Tertiary bacterial pneumonia develops in the second week from the onset of influenza. This is the most common complication that occurs due to damage to the ciliary epithelium by the virus, slowing down the mobilization of leukocytes, and impaired neutralization of bacteria by polymorphonuclear phagocytes. In most patients, the diagnosis of secondary bacterial pneumonia can be made based on the history. Usually the patient suffers a typical flu, followed by a period of apparent improvement, some patients even have time to get to work. However, 3-14 days after the first flu symptoms, the patient’s condition deteriorates rapidly: a second wave of fever with chills, pleural chest pain, cough with purulent sputum, and possibly hemoptysis. In about 2/3 of cases, the disease does not have a two-phase character, and the symptoms of pneumonia “superimpose” on the symptoms of influenza.

CONCLUSIONS:

-when working with patients with fever, a medical worker must wear a mask pulmonology departments of medical organizations

– early start of antiviral therapy is necessary, drugs with proven efficacy are TAMIFLU and RELENZA

– Paracetamol is recommended as an antipyretic for fever in pregnant women, while other drugs increase the risk of obstetric bleeding

– Mandatory hospitalization of children under 3 years of age with signs of acute respiratory disease

– obligatory pulse oximetry for patients (if a pulse oximeter is available) for early detection of respiratory disorders

Appendix

The degree of intoxication in children.

I degree. Decreased emotional tone, decreased appetite, liver enlargement by 1.0-2.0 cm, decreased muscle tone, subfebrile condition.

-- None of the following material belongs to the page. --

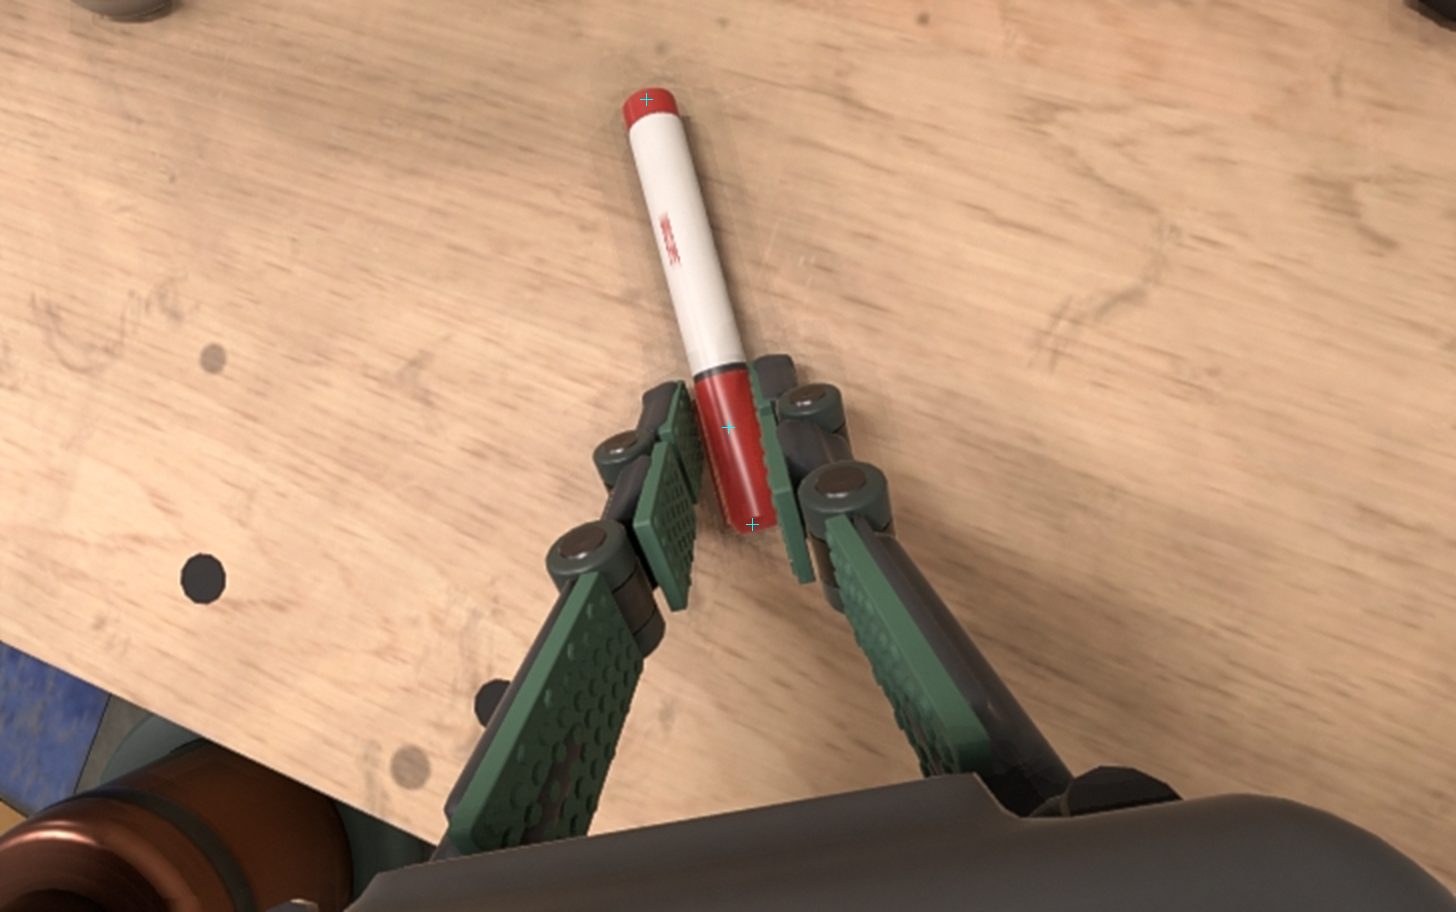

II degree. The child is restless or very lethargic, loses interest in others, refuses to eat, is pale, muscle hypotension, muffled heart sounds, temperature 38-39C, the liver is enlarged by 2.0-3.0 cm, there may be vomiting, regurgitation.

III degree. Sopor.

Degrees of respiratory failure in children (RD).

DN I degree. Respiratory distress with moderate exercise, breathing quickens by 10-2%. Tachycardia is moderate. HR:RR = 3:1 (normally 3.5:1). The gas composition of the blood is almost not disturbed.

DN II degree. Dyspnea and cyanosis at rest. Breathing speeded up by 20-30%. The pulse is frequent. HR:HR=2:1. Participation of auxiliary muscles in the act of breathing. In the blood, persistent hypoxia and hypercapnia. The child is restless.